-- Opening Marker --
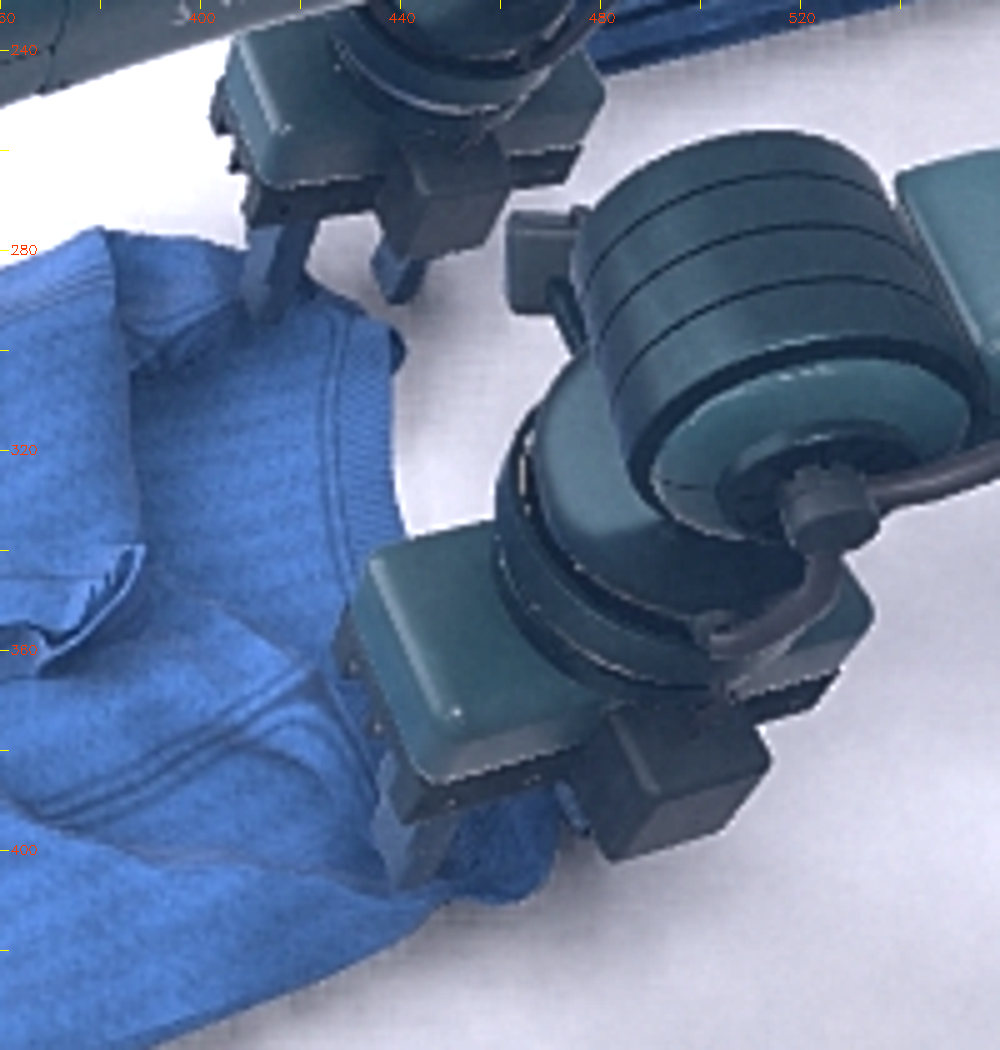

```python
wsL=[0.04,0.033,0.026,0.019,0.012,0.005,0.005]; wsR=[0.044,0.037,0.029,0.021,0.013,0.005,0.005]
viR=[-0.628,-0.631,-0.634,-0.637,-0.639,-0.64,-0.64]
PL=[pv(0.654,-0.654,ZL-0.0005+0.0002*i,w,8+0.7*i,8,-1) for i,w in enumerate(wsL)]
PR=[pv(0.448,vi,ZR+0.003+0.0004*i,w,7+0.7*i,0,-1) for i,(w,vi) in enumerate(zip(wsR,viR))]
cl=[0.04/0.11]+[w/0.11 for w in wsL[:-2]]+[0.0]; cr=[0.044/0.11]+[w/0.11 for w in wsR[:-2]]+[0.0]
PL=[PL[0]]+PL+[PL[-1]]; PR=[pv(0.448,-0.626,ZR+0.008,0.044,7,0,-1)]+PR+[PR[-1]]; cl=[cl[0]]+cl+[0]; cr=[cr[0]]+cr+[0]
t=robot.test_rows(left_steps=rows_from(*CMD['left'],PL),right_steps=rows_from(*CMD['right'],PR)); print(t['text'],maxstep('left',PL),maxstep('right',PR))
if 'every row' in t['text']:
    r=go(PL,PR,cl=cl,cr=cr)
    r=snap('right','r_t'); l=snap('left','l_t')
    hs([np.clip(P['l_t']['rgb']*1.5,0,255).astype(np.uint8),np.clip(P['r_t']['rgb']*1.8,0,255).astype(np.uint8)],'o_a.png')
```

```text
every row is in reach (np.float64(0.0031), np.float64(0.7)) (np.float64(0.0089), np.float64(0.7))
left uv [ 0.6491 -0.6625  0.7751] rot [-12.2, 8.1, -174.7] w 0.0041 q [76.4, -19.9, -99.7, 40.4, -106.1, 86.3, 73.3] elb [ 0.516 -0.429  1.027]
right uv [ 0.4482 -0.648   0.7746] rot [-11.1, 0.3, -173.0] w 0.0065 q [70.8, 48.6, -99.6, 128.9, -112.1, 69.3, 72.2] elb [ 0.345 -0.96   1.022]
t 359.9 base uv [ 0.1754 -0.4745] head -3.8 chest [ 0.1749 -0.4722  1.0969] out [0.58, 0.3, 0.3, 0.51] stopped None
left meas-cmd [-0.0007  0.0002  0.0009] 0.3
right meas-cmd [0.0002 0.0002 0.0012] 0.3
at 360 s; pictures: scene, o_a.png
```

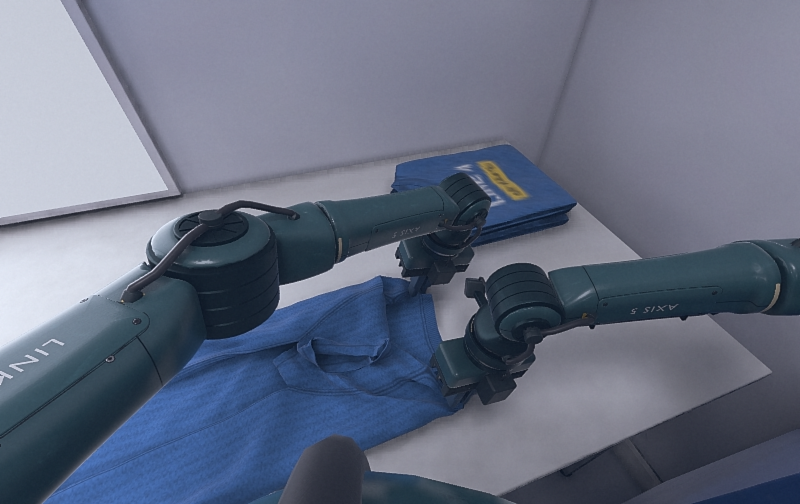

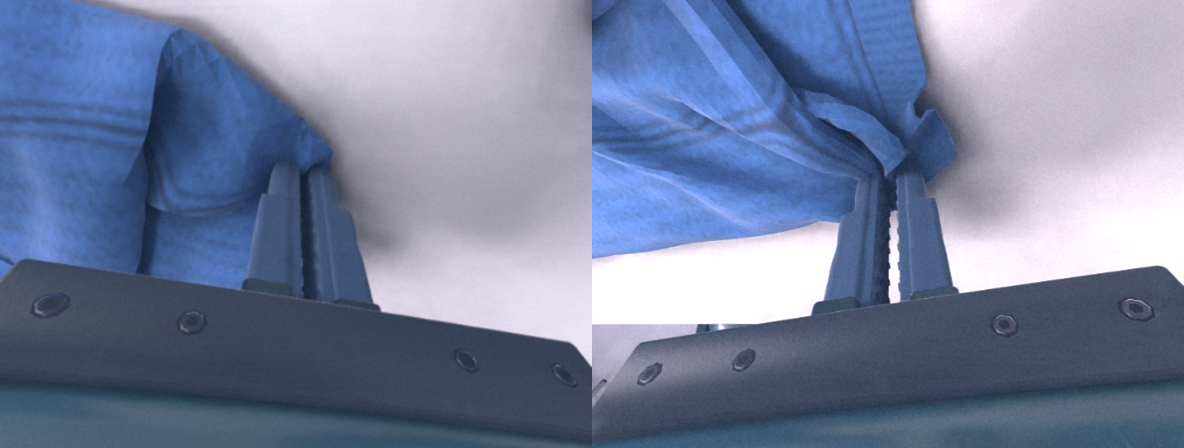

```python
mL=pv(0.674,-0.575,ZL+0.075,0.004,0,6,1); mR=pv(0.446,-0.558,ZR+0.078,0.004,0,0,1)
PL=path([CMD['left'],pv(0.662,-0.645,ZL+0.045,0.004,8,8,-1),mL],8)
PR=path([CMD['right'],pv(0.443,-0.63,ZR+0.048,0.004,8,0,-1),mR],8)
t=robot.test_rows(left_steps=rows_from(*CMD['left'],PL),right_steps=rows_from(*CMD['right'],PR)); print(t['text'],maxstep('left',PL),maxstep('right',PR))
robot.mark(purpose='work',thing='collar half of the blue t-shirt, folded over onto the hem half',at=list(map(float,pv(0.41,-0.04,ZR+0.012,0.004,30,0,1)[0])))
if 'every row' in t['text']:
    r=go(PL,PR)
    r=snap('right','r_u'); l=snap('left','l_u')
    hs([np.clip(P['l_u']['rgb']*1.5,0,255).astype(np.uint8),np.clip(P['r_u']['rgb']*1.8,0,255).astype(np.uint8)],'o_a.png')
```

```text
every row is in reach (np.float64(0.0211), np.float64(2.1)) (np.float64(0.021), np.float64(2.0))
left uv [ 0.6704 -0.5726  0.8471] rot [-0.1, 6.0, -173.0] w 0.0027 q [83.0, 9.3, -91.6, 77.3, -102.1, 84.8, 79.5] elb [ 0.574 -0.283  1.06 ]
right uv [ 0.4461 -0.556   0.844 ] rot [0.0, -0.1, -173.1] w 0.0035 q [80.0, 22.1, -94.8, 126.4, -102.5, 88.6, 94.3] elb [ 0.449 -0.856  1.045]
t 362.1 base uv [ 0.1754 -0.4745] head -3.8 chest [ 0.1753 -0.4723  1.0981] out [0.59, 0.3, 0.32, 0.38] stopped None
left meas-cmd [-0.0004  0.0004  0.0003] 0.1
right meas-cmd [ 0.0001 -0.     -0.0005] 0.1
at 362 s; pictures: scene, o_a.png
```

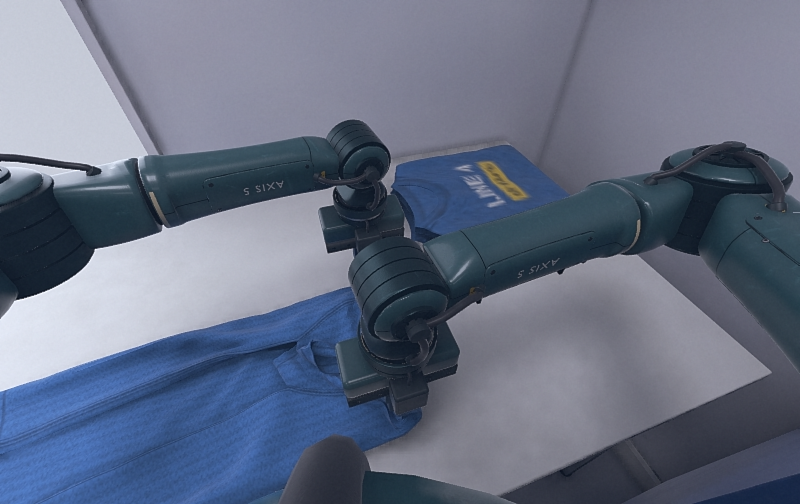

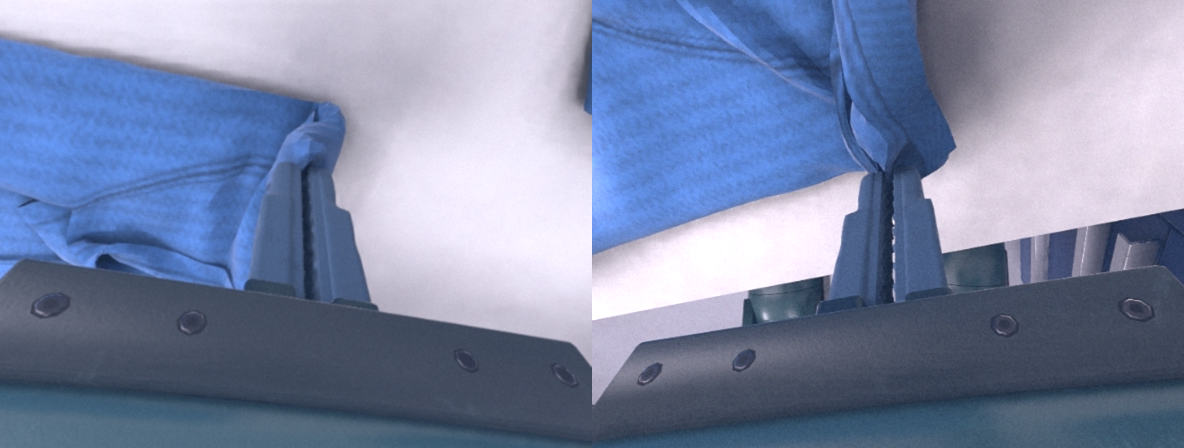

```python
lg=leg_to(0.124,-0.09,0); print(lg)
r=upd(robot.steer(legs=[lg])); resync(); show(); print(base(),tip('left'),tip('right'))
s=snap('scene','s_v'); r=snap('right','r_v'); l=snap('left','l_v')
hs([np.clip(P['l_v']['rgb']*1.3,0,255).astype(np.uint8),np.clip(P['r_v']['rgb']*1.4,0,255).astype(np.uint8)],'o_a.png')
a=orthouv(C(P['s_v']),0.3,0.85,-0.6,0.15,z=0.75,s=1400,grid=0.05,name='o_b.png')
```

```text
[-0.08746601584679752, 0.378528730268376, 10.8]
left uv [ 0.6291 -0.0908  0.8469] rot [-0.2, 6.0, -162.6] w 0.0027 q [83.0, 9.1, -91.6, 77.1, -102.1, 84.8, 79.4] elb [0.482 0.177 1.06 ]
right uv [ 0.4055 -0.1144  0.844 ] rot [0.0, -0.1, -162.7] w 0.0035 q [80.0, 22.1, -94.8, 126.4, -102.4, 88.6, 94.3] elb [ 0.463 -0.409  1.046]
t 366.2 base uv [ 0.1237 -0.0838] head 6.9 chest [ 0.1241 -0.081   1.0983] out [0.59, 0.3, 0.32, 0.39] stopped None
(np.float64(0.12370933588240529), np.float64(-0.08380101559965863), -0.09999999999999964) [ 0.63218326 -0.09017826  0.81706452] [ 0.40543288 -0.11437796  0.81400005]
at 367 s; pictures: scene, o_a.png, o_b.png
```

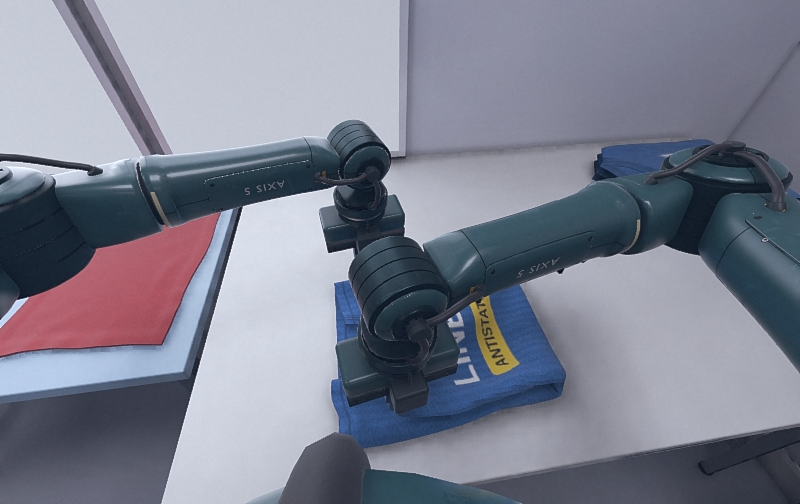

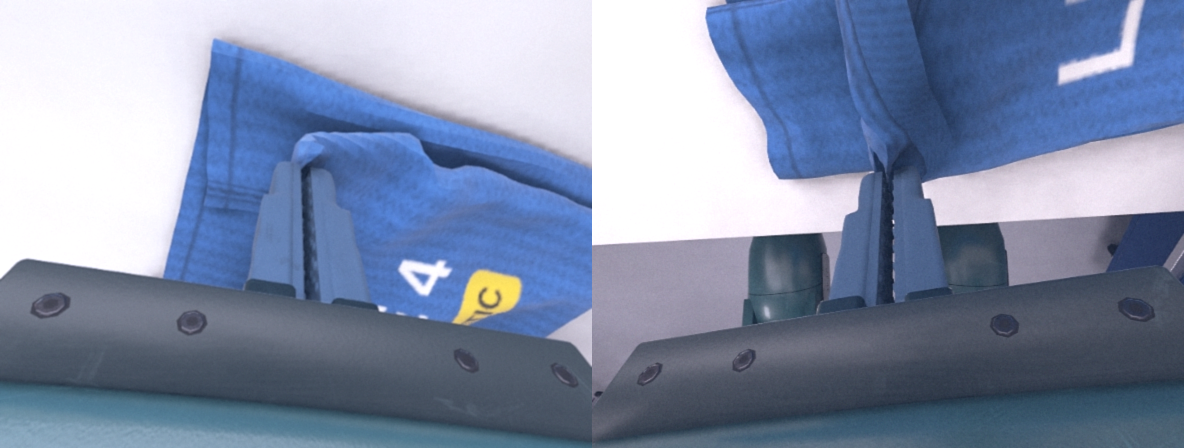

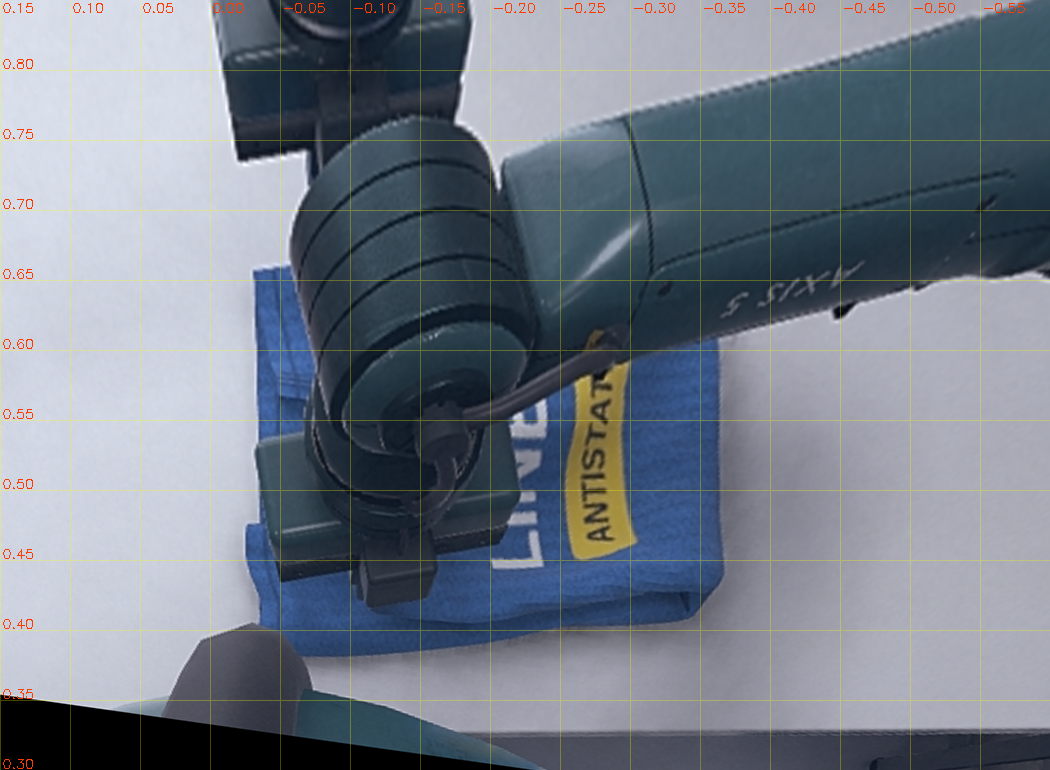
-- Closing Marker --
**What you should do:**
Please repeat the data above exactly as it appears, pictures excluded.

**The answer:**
```python
wsL=[0.04,0.033,0.026,0.019,0.012,0.005,0.005]; wsR=[0.044,0.037,0.029,0.021,0.013,0.005,0.005]
viR=[-0.628,-0.631,-0.634,-0.637,-0.639,-0.64,-0.64]
PL=[pv(0.654,-0.654,ZL-0.0005+0.0002*i,w,8+0.7*i,8,-1) for i,w in enumerate(wsL)]
PR=[pv(0.448,vi,ZR+0.003+0.0004*i,w,7+0.7*i,0,-1) for i,(w,vi) in enumerate(zip(wsR,viR))]
cl=[0.04/0.11]+[w/0.11 for w in wsL[:-2]]+[0.0]; cr=[0.044/0.11]+[w/0.11 for w in wsR[:-2]]+[0.0]
PL=[PL[0]]+PL+[PL[-1]]; PR=[pv(0.448,-0.626,ZR+0.008,0.044,7,0,-1)]+PR+[PR[-1]]; cl=[cl[0]]+cl+[0]; cr=[cr[0]]+cr+[0]
t=robot.test_rows(left_steps=rows_from(*CMD['left'],PL),right_steps=rows_from(*CMD['right'],PR)); print(t['text'],maxstep('left',PL),maxstep('right',PR))
if 'every row' in t['text']:
    r=go(PL,PR,cl=cl,cr=cr)
    r=snap('right','r_t'); l=snap('left','l_t')
    hs([np.clip(P['l_t']['rgb']*1.5,0,255).astype(np.uint8),np.clip(P['r_t']['rgb']*1.8,0,255).astype(np.uint8)],'o_a.png')
```

```text
every row is in reach (np.float64(0.0031), np.float64(0.7)) (np.float64(0.0089), np.float64(0.7))
left uv [ 0.6491 -0.6625  0.7751] rot [-12.2, 8.1, -174.7] w 0.0041 q [76.4, -19.9, -99.7, 40.4, -106.1, 86.3, 73.3] elb [ 0.516 -0.429  1.027]
right uv [ 0.4482 -0.648   0.7746] rot [-11.1, 0.3, -173.0] w 0.0065 q [70.8, 48.6, -99.6, 128.9, -112.1, 69.3, 72.2] elb [ 0.345 -0.96   1.022]
t 359.9 base uv [ 0.1754 -0.4745] head -3.8 chest [ 0.1749 -0.4722  1.0969] out [0.58, 0.3, 0.3, 0.51] stopped None
left meas-cmd [-0.0007  0.0002  0.0009] 0.3
right meas-cmd [0.0002 0.0002 0.0012] 0.3
at 360 s; pictures: scene, o_a.png
```



```python
mL=pv(0.674,-0.575,ZL+0.075,0.004,0,6,1); mR=pv(0.446,-0.558,ZR+0.078,0.004,0,0,1)
PL=path([CMD['left'],pv(0.662,-0.645,ZL+0.045,0.004,8,8,-1),mL],8)
PR=path([CMD['right'],pv(0.443,-0.63,ZR+0.048,0.004,8,0,-1),mR],8)
t=robot.test_rows(left_steps=rows_from(*CMD['left'],PL),right_steps=rows_from(*CMD['right'],PR)); print(t['text'],maxstep('left',PL),maxstep('right',PR))
robot.mark(purpose='work',thing='collar half of the blue t-shirt, folded over onto the hem half',at=list(map(float,pv(0.41,-0.04,ZR+0.012,0.004,30,0,1)[0])))
if 'every row' in t['text']:
    r=go(PL,PR)
    r=snap('right','r_u'); l=snap('left','l_u')
    hs([np.clip(P['l_u']['rgb']*1.5,0,255).astype(np.uint8),np.clip(P['r_u']['rgb']*1.8,0,255).astype(np.uint8)],'o_a.png')
```

```text
every row is in reach (np.float64(0.0211), np.float64(2.1)) (np.float64(0.021), np.float64(2.0))
left uv [ 0.6704 -0.5726  0.8471] rot [-0.1, 6.0, -173.0] w 0.0027 q [83.0, 9.3, -91.6, 77.3, -102.1, 84.8, 79.5] elb [ 0.574 -0.283  1.06 ]
right uv [ 0.4461 -0.556   0.844 ] rot [0.0, -0.1, -173.1] w 0.0035 q [80.0, 22.1, -94.8, 126.4, -102.5, 88.6, 94.3] elb [ 0.449 -0.856  1.045]
t 362.1 base uv [ 0.1754 -0.4745] head -3.8 chest [ 0.1753 -0.4723  1.0981] out [0.59, 0.3, 0.32, 0.38] stopped None
left meas-cmd [-0.0004  0.0004  0.0003] 0.1
right meas-cmd [ 0.0001 -0.     -0.0005] 0.1
at 362 s; pictures: scene, o_a.png
```



```python
lg=leg_to(0.124,-0.09,0); print(lg)
r=upd(robot.steer(legs=[lg])); resync(); show(); print(base(),tip('left'),tip('right'))
s=snap('scene','s_v'); r=snap('right','r_v'); l=snap('left','l_v')
hs([np.clip(P['l_v']['rgb']*1.3,0,255).astype(np.uint8),np.clip(P['r_v']['rgb']*1.4,0,255).astype(np.uint8)],'o_a.png')
a=orthouv(C(P['s_v']),0.3,0.85,-0.6,0.15,z=0.75,s=1400,grid=0.05,name='o_b.png')
```

```text
[-0.08746601584679752, 0.378528730268376, 10.8]
left uv [ 0.6291 -0.0908  0.8469] rot [-0.2, 6.0, -162.6] w 0.0027 q [83.0, 9.1, -91.6, 77.1, -102.1, 84.8, 79.4] elb [0.482 0.177 1.06 ]
right uv [ 0.4055 -0.1144  0.844 ] rot [0.0, -0.1, -162.7] w 0.0035 q [80.0, 22.1, -94.8, 126.4, -102.4, 88.6, 94.3] elb [ 0.463 -0.409  1.046]
t 366.2 base uv [ 0.1237 -0.0838] head 6.9 chest [ 0.1241 -0.081   1.0983] out [0.59, 0.3, 0.32, 0.39] stopped None
(np.float64(0.12370933588240529), np.float64(-0.08380101559965863), -0.09999999999999964) [ 0.63218326 -0.09017826  0.81706452] [ 0.40543288 -0.11437796  0.81400005]
at 367 s; pictures: scene, o_a.png, o_b.png
```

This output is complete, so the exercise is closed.